With as many people sharing the ferry with us on the way over, the island was surprisingly uncrowded. We met few people on the road, and even fewer on the side trails. There were many benches scattered around at the various viewpoints and we always found a seat when we wanted one.
Lunchtime view: San Francisco skyline with Alcatraz in the foreground.


Hospital at Ft. McDowell
Our next stop after passing the former Nike Missile placements was the East Garrison, or Fort McDowell. This was the stuff of nightmares for me when, after exploring the ruins at dusk on one of my family's boat trips here, I went to sleep that night and dreamed the hospital was full of patients that had been left behind, all reaching for me as I walked by, calling for help. It took years for that one to wear off.

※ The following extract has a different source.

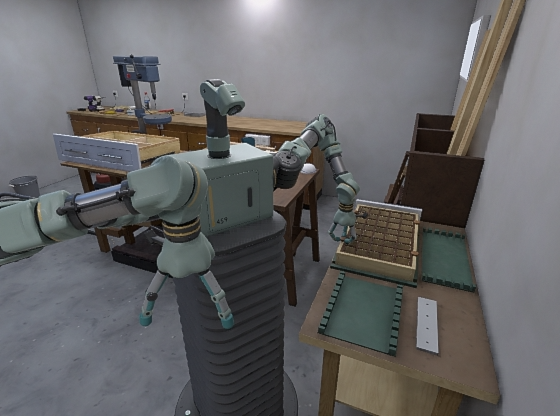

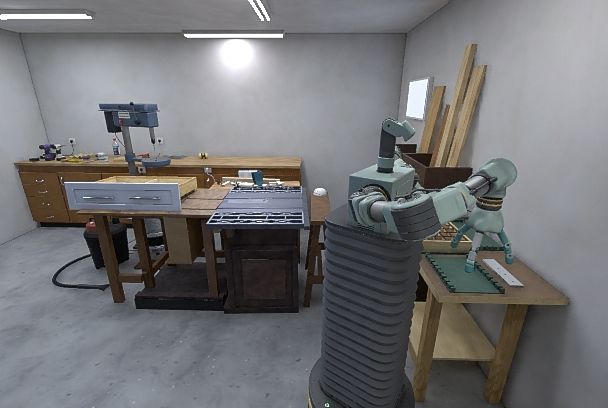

Coincidentally it was also the scene of Mark's first (and hopefully last) crime: breaking and entering. As a twelve year old on a church field trip, he and a friend decided to explore the old buildings. After climbing a drain pipe and running through the top floors of the hospital, they started trying all the doors of the old houses, finding one open and going inside. Just as they were leaving the house, a ranger finally caught up with them and threatened to throw them off the island. It was appropriate that they have recently refurbished the Garrison, complete with holding tank and jail cells underneath, formerly used for misbehaving soldiers. Mark put himself in the pokey for some slightly delayed justice.

They've removed the stairs to the upper floors
of the hospital to discourage Mark-like behavior.



The recently renovated guardhouse at East Garrison.
Justice at last! The trespasser in lockup.
View from the Guardhouse office
Quarry Beach
View through the church window








Out for a sail, Bay Bridge in the background












There were several docents that were part of the living history program working that day. One volunteer showed us around the Guardhouse that was equipped with historical objects from the WWII era. His enthusiasm rubbed off on us and we shared stories about the "old" phones (that used to have cords) and other things we found from our grandparents time that would be perfect in the museum. Didn't make us feel old at all...

After bailing Mark out, we looped around to the Immigration Station. This was the Ellis Island of the west coast, the first stop for immigrants from 1910 to 1940, and unfortunately, a long stay for some of the Chinese immigrants due to discrimination of the times.  There is now a museum in the main dormitory building, and they are working on opening one of the other buildings for visitors to view.

Immigration Station, now a museum



Caption on the side of bell, Immigration Station
Angel Island State Park



We walked back to Ayala Cove from there and caught the ferry back to Tiburon. Notes for next time: bring a bigger hat and more sunscreen--we were fried after a full day in the sun. We had a fantastic time though, and kept asking ourselves on the way home: Why don't we do that more often?





"Leaving their homes and villages they crossed the ocean,
only to endure confinement in these barracks;
Conquering frontiers and barriers, they pioneered
A new life by the Golden Gate."



Many thanks to the enthusiastic living history docents that showed us around East Garrison, and the Park Rangers that made sure all the visitors got on the proper boats on the way home. I relied on two websites for the history information in this post: Angel Island Conservancy and Americans All for the monument translation.